Autore: B.A

Pensione - Crisi economica - Reddito di cittadinanza

Pensioni e reddito di cittadinanza a rischio? Queste le cose che in Europa non piacciono

Ridimensionare, cancellare o ritoccare le misure che la UE ha messo nel mirino per concedere all’Italia gli aiuti del Recovery Fund, c’è chi la pensa così.

Qualcuno lo può considerare un allarmismo eccessivo, una teoria figlia dei sovranisti e degli anti europeisti, ma che alla base degli oltre 200 miliardi di aiuti europei destinati all’Italia, in parte a fondo perduto ed in parte in prestito, e tutti come debito comune con i 27 Stati Membri, ci sia qualche condizionalità, è evidente.

Adesso il governo ha un compito arduo, cioè riuscire a spendere tutti questi soldi e farlo in modo tale che all’Europa piaccia davvero. Devono essere introdotte misure, riforme e provvedimenti che devono piacere alla generalità degli Stati Membri, anche a quei Paesi che hanno osteggiato il soprattutto per via del fatto che la maggior parte dei fondi finivano all’Italia.

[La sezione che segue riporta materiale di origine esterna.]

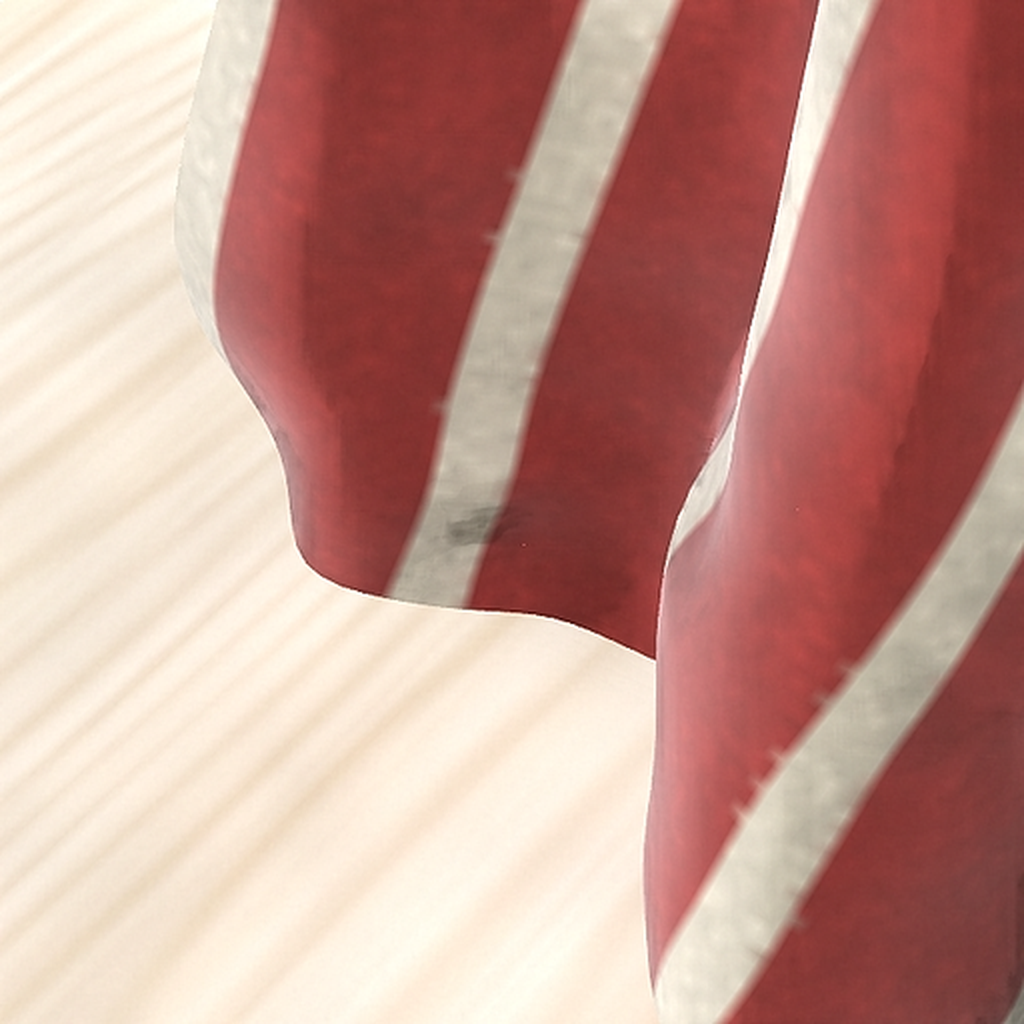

E non bisogna essere sovranisti per capire che il governo adesso sarà chiamato a contenere il debito pubblico. E quali sono le misure che alla UE non piacciono dell’Italia? Sicuramente reddito di cittadinanza e Quota 100. Che queste misure possano adesso essere ritoccate non c’è alcuna ufficialità e nemmeno alcun discorso in atto. Resta il fatto che se si parla di riduzione del debito pubblico, quali migliori misure da ritoccare se non quota 100 e reddito di cittadinanza?

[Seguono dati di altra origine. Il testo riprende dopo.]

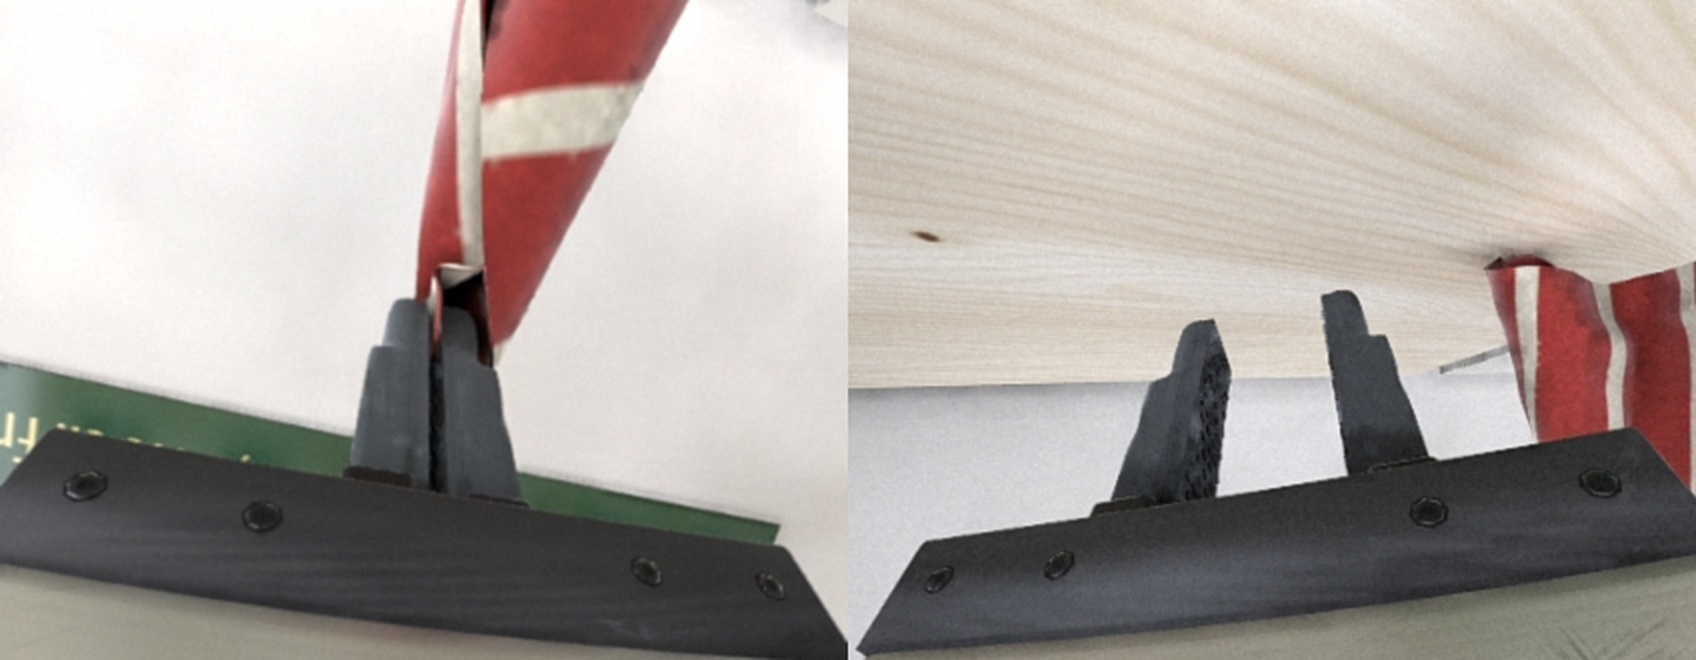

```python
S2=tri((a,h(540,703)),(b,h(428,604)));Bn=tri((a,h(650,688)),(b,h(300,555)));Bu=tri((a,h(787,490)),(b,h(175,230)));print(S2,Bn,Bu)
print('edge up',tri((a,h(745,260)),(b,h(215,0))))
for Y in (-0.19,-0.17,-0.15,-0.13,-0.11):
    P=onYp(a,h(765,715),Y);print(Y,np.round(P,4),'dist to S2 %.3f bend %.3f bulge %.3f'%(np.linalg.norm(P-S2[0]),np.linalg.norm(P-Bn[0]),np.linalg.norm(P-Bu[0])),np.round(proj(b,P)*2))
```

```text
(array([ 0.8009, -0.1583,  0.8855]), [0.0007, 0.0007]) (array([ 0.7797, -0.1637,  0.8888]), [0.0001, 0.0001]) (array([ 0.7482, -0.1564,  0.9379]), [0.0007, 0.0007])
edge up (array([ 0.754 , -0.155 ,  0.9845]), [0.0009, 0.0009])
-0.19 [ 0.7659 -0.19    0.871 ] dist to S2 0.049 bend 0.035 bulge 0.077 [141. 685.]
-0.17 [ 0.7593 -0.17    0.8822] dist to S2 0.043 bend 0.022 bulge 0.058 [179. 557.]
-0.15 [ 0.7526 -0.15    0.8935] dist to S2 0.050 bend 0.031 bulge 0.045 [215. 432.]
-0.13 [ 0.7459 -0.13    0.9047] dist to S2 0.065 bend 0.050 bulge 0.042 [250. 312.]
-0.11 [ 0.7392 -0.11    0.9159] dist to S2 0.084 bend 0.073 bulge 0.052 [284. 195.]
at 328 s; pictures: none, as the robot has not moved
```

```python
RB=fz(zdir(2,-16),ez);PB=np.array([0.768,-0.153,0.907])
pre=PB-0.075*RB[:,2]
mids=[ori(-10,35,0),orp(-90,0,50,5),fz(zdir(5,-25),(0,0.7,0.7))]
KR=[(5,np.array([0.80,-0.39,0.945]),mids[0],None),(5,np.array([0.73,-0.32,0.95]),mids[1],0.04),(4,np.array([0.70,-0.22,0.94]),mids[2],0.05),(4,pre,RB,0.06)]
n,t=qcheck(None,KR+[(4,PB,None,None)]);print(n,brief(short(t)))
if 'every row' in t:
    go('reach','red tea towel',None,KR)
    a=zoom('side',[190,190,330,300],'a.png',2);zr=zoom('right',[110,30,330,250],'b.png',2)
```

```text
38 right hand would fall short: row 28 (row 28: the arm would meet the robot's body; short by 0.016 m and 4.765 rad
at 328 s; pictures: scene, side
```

Pensioni e reddito di cittadinanza a rischio adesso

Il quotidiano diretto da Alessandro Sallusti, “Il Giornale” con un articolo sottolinea come le pensioni e il reddito di cittadinanza, piaccia o no ai cittadini, sono finite nel mirino della UE. Parlare di Troika come per la Grecia, di commissariamento dell’Italia o di UE che mette mano alle cose che dovrebbero riguardare solo l’Italia e il suo governo adesso è prematuro.

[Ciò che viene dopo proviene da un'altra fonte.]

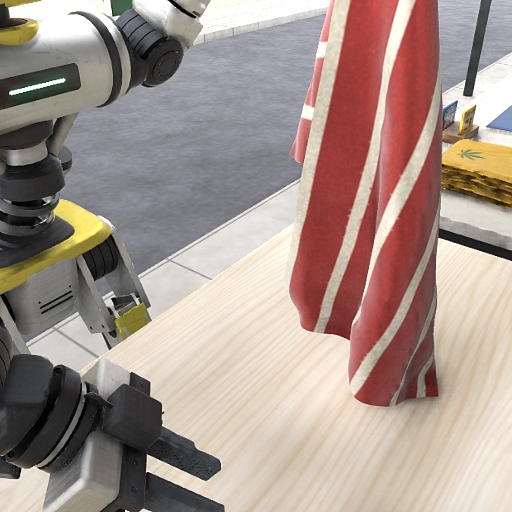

Ma qualcosa gioco forza dovrà fare l’esecutivo Conte a cui adesso si chiede di riuscire a sfruttare tutta la montagna di euro che la UE ha assegnato all’Italia, facendo i compiti per bene, usandoli senza “offendere” Paesi che da sempre ci reputano evasori, cattivi pagatori e con troppi risparmi da parte. Il valore del Recovery Fund è di 750 miliardi, di cui 390 di sussidi e 360 in prestiti. Soldi da distribuire tra i vari Paesi dell’Eurozona e da reperire tramite gli Eurobond, con la fetta più grossa pari a 80 miliardi di fondo perduto e 120 di prestiti, che spettano alla nostra Nazione.

Cosa dovrà dare in cambio l’Italia secondo il Giornale

Il Recovery Fund inizierà a destinare risorse soltanto tra il secondo trimestre del 2021 e tutto il 2023. La parte in prestito dovrà essere rimborsata a partire dal 2027 e, per quella data, i 27 membri dovranno trovare un accordo per consentire al bilancio comunitario di poter contare su nuove entrate. Queste le date del programma Recovery Fund e queste le prime condizioni. Già in vista della prossima manovra finanziaria, quella che il nostro esecutivo dovrà varare come prassi per ottobre, il lavoro del governo appare arduo.

Appare scontato che bisognerà fare una manovra da mandare a Bruxelles e che piaccia alla UE. Per esempio, appare impossibile presentare un piano che magari prevede un potenziamento del reddito di cittadinanza o addirittura una quota 41 per tutti o una pensione flessibile a partire dai 62 anni come i sindacati propongono da tempo. Piuttosto bisogna fare i virtuosi, magari cancellando o ridimensionando la Quota 100. Il meccanismo di uscita anticipata a 62 anni di età e 38 di contributi è considerato molto male oltre che dai Paesi frugali come Olanda e Austria, anche da Germania e Francia.

I tecnici del Mef, come sottolinea «Il Giornale», starebbero già al lavoro su alcune ipotesi. Si ragiona su una età di accesso alla pensione fissata a 64 anni oppure su altre soluzioni, come Quota 102 o la possibilità di un’età minima a 64 anni senza i 38 di contributi, con calcolo dell’assegno contributivo. Sul reddito di cittadinanza invece, l’Europa ha più volte sollecitato i vari governi ad adottare misure per contrastare la povertà, ma il sussidio italiano tanto caro al Movimento 5 Stelle è risultato a dir poco sbilanciato in favore dell’assistenzialismo.